Explain clearly what is going to happen and when it will happen during the actual trip so that there will be as few unexpected events as possible for your child. Talk about all the particulars — the plane, train, bus, how long the trip will be, how many stops there will be, who will be waiting when the child arrives. Role playing is helpful. One idea: make a calendar with your child of the days she will be gone and write in what might be happening each day. For nonreaders use pictures. Another idea: write a story with your child about whom she is visiting, what you will be doing while the child is away, and about your reunion at the end of the trip. Hang up the story and read it together.
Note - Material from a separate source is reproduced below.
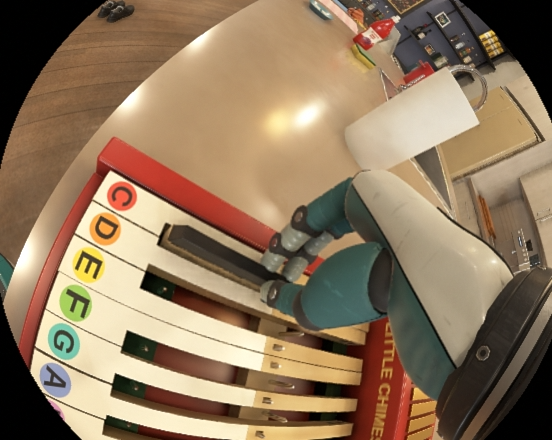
A diary for the child to use during the trip also works well (encourage drawings and pictures as well as text).
Spend some time preparing your child and the people your child is visiting for each other. Show pictures of the people to your child and talk about them as much as you can. This is a good time to share childhood memories if these people are from your youth. Be honest and clear about what the people are like and your relationships with them:
“Your Aunt and I have been through a lot of troubles together — like once I was very sick and she helped me get well.”
Try to be as positive as possible. Accept any feelings your child may have about the people being visited. It’s important for parents to remember that they are the grown-ups and that a child needs to feel good about both parents. Don’t let your own fear or distrust of an ex-spouse spill over to your child:
“Mommy does have a new husband and child who you will get to know. You don’t know them yet and it feels scary to go somewhere new, but you will get to know them and do lots of fun things together.”
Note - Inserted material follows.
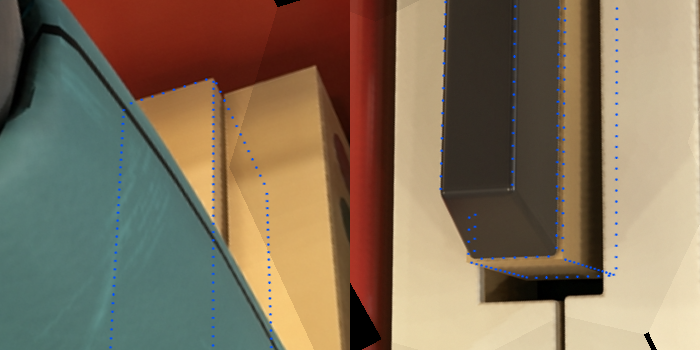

If there are differences in lifestyle, explain them. Tell your child that Grandpa doesn’t like swearing or that Grandma will want you to be clean most of the time. If you trust the people your child is visiting, many potential areas of conflict will work themselves out between your child and the other adults. Just prepare your child for the fact that different adults expect different behavior and responses from children. Age may be one important factor to introduce. Suggest to your child that older people may tire more easily or may have daily schedules very different from the one your child is accustomed to. Children are usually quite flexible when the reasons are explained and they know what to expect.
Help your child realize that you love him and that you will be waiting at the end of the trip. Send an early letter to your child which will be waiting when he arrives. Keep in contact with cards and notes, or plan times for a telephone call. Send along a picture of yourself and other important people as reminders of home which can provide comfort and possibly alleviate homesickness (“out of sight, out of mind” is not true in this case). Let your child take along a special toy, stuffed animal or something of yours if necessary. Prepare well in advance by choosing clothes and packing the suitcase together. Make these preparations part of the trip. Send along a tape of you reading a favorite story or singing your ritual “good night” songs.
Talk to those adults who will be primarily responsible for your child and explain any special physical or emotional needs like allergies, food preferences, bedtime rituals, etc. Do this when your child is present (if possible) so that the child sees a connection between you and the people to be visited —even if only by telephone. Send along a note reminding your child and the others of important concerns, like “make sure you go to the bathroom before bedtime” or “remember you are very allergic to poison oak.” Make arrangements for your child or the responsible adults to call you at the time of arrival.
Remember to talk often with your child about what is going to happen on the trip while the child is away. Find out what your child really feels about the adventure. Reassure and comfort the child if she has worries and fears. Discuss any fears and try not to add your own to the discussion. Listen carefully and explain that going away makes all of us feel a little worried as well as excited. If you are travelling and your child is remaining at home, prepare in the same way with your caregiver. If the caregiver is new to you and your household, plan pre-trip times for the child and the caregiver to get to know one another.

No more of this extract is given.